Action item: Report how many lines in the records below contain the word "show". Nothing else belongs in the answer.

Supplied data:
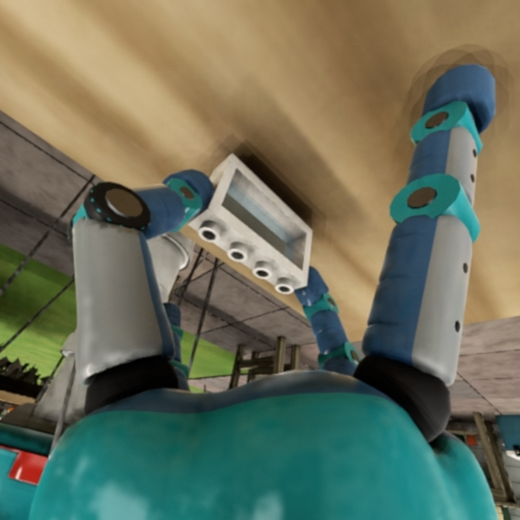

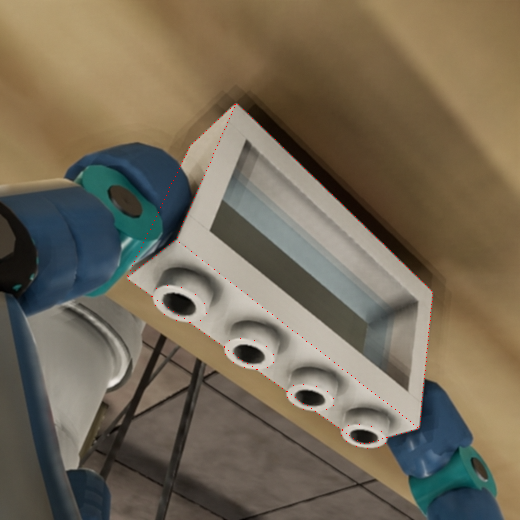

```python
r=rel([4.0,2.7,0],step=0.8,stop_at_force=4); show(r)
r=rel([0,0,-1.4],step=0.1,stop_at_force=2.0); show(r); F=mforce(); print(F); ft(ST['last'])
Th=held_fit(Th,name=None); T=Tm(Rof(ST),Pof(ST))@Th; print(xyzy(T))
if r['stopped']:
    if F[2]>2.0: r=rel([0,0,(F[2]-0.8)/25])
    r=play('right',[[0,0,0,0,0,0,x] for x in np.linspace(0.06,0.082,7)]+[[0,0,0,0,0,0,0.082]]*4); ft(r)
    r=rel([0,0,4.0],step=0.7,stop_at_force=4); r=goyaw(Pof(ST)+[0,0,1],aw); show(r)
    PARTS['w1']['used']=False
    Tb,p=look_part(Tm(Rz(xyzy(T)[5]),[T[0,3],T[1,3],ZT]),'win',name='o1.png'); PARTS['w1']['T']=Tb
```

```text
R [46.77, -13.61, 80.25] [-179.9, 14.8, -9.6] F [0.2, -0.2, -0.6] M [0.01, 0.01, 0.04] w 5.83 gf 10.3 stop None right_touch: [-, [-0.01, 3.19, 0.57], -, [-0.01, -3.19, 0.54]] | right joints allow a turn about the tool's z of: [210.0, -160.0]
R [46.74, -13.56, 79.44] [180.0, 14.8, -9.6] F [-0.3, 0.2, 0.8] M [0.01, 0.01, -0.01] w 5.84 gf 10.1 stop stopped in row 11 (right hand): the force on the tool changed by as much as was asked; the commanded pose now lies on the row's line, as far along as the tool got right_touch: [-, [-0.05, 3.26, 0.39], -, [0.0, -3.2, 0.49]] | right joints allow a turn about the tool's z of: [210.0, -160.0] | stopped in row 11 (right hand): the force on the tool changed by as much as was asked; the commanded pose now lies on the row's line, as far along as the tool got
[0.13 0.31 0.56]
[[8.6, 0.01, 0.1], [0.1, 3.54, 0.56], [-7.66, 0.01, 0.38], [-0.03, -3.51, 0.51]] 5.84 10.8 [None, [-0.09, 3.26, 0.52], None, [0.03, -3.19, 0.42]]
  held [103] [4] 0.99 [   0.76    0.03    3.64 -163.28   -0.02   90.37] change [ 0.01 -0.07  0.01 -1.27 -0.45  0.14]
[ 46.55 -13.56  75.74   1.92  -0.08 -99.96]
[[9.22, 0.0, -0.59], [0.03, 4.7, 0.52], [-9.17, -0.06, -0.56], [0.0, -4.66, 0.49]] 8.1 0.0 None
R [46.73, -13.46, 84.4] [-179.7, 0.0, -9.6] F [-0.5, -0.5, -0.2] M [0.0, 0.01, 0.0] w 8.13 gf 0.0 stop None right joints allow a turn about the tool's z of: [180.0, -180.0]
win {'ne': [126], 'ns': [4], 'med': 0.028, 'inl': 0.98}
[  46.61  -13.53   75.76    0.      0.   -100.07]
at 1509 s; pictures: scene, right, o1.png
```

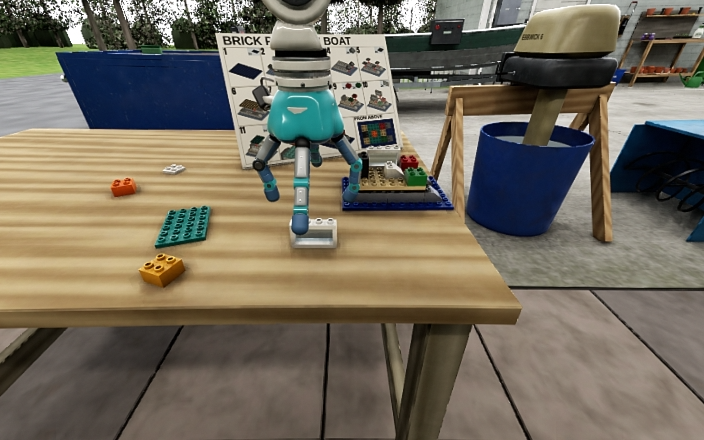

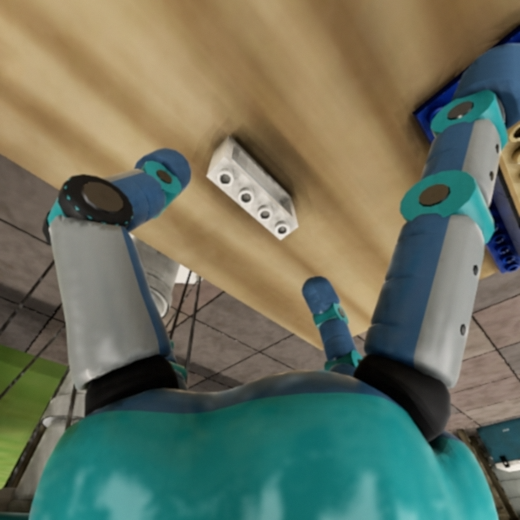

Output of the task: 3